地方のイベントで走るときこそ

昨日は某自転車業界の方とお会いした(例によって僕にとっては趣味なのか仕事なのか微妙なことで)。
「地方都市だとショップをやっていくのもなかなか難しくて」というお話を聞いた。自転車ブームと言っても、それは東京や大阪など大都市圏の話であって、地方では「まだまだなんですよ」という。確かにそうなんだろうなと思う。
週末に輪行で出かけて「自転車に乗るには最高の場所だな」と思えるようなところで走っても、全く他の自転車乗りに出会わないことが多い。出会ったとしても僕と同じく東京から走りに来た人だったり。

ところで皆さんは、大都市圏と地方都市、どちらの方が自転車で走りやすいと思うだろう?
疋田さんが「東京は実は自転車で走りやすい街なのだ」とどこかで書いていた。クルマは多いし路駐も多い。東京の自転車的道路事情は最悪だと言う人がいるけれど、東京では「ヘルメットを被り結構な速さで車道を走る自転車がいる」ということが認知されている。ドライバーも「邪魔くさい」と思いながらも、そういう自転車がいるということを知っている。だから「走りやすい」というのだ。なるほどなーと思う(この辺りの見方がさすが疋田さんだなと思う)。
邪魔くさいとか危なっかしいと思われていたとしても、車道上に存在すると認知されているならば、車道を自転車が走っているとびっくりされるような場所で走るより「走りやすい」というのはそのとおりだと思う。実際、地方都市で走っていると車道を走っているというだけで、いきなり「危なねーな!」とクルマから怒鳴られたりする。東京ではめったにそんなことはない(もしあったとしたら大抵は地方ナンバーのクルマだ)。

いただいた本の感想のメールでも地方の方だと「周りに乗っている人がいない」という方が多い。「なんで自転車なんか乗ってるの?」と言われることすらあるという。そんな街でヘルメット+ジャージ・レーパンで車道を走っていれば「ヘンな人」認定されてしまうのかも。そりゃそういう土地でショップをやっていくのも大変だよね。
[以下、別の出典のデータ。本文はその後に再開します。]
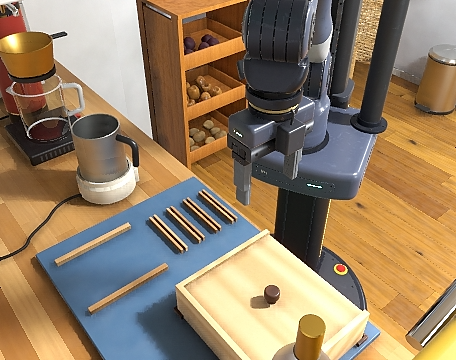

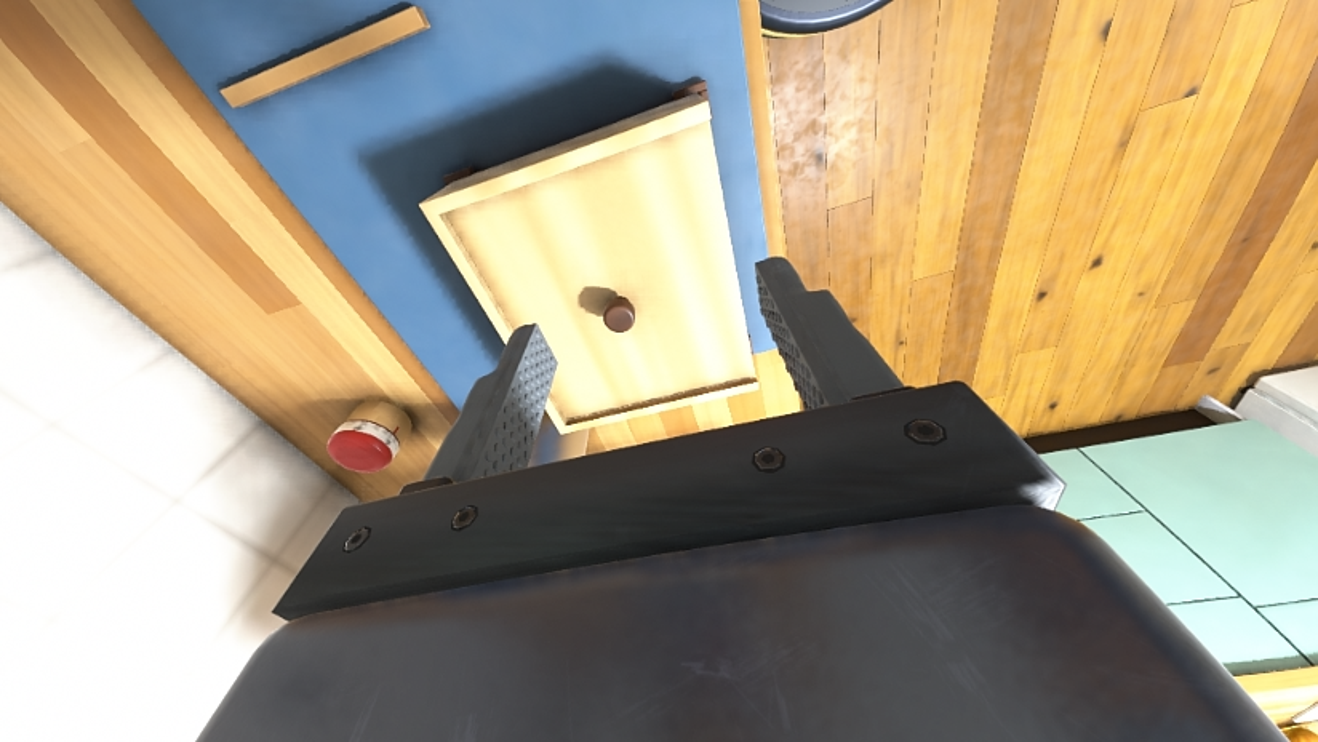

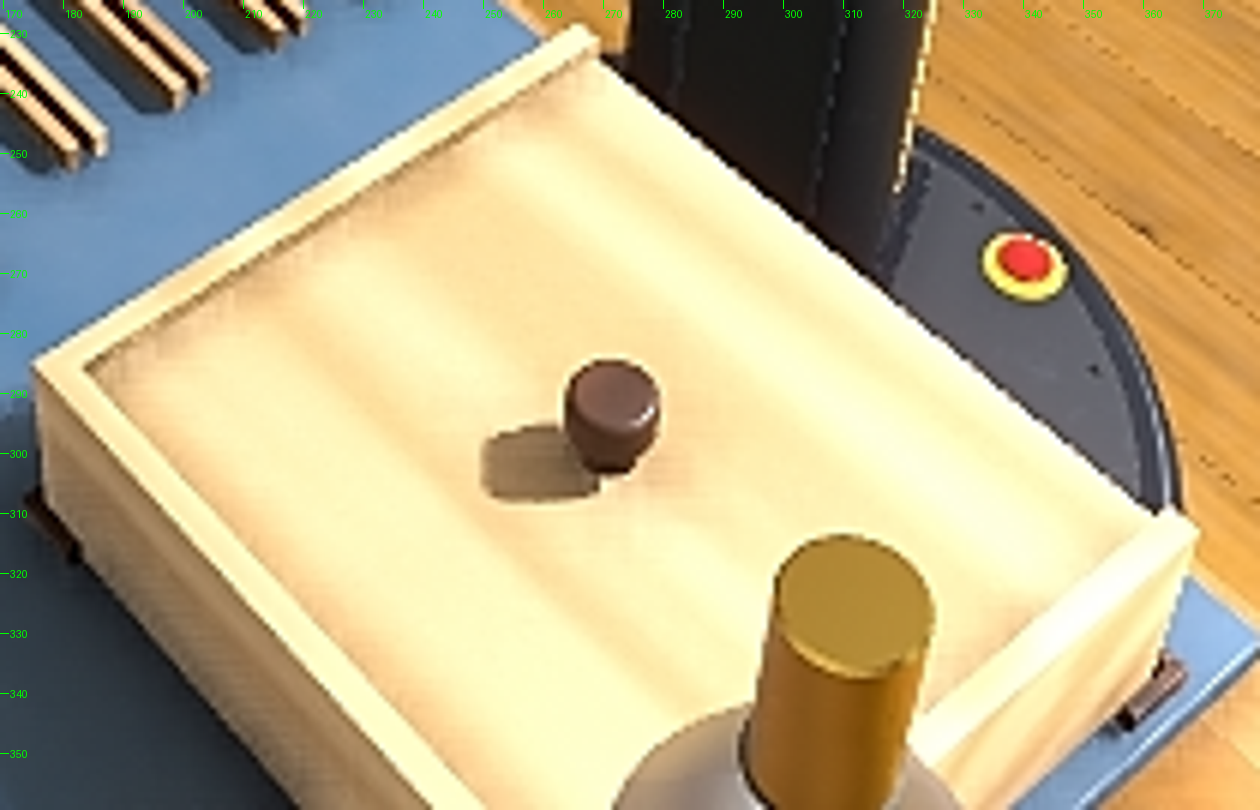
全国でいろいろなサイクリングイベントが開催されている。町おこしだったり、自転車乗りの裾野を広げたいという思いだったり、その思いは様々だけど、地元の自転車乗りにとっては「こうやって車道を走る自転車がいる」という認識を、自転車に乗らない人にも広めたいという思いがあるという。
その思いに応えるためにも、イベント参加者は交通ルールをちゃんと守って走らなければならないと思う。車道を走って危なっかしいし信号は守らない。何台も並んで走って車道を塞ぐ。そんなネガな認識を地元の人に与えてしまったら折角のイベントを開催してくれた人たちに申し訳ない。恥のかきすてとばかりに傍若無人に走って翌日には帰ってしまう参加者はいいけれど、地元の自転車乗りは参加者が残していったネガな印象を背負って走らなければならなくなってしまう。そんなことになったら、本当に申し訳ないことだと思うのだ。
自分の地元ではない。ただ通り過ぎるだけの街。イベントで年に一度だけ走る道。そんな場所だからこそ、その地元の自転車乗りのためにも、ちゃんとした走り方で礼を尽くす。それって当たり前のことだと思うんだよね。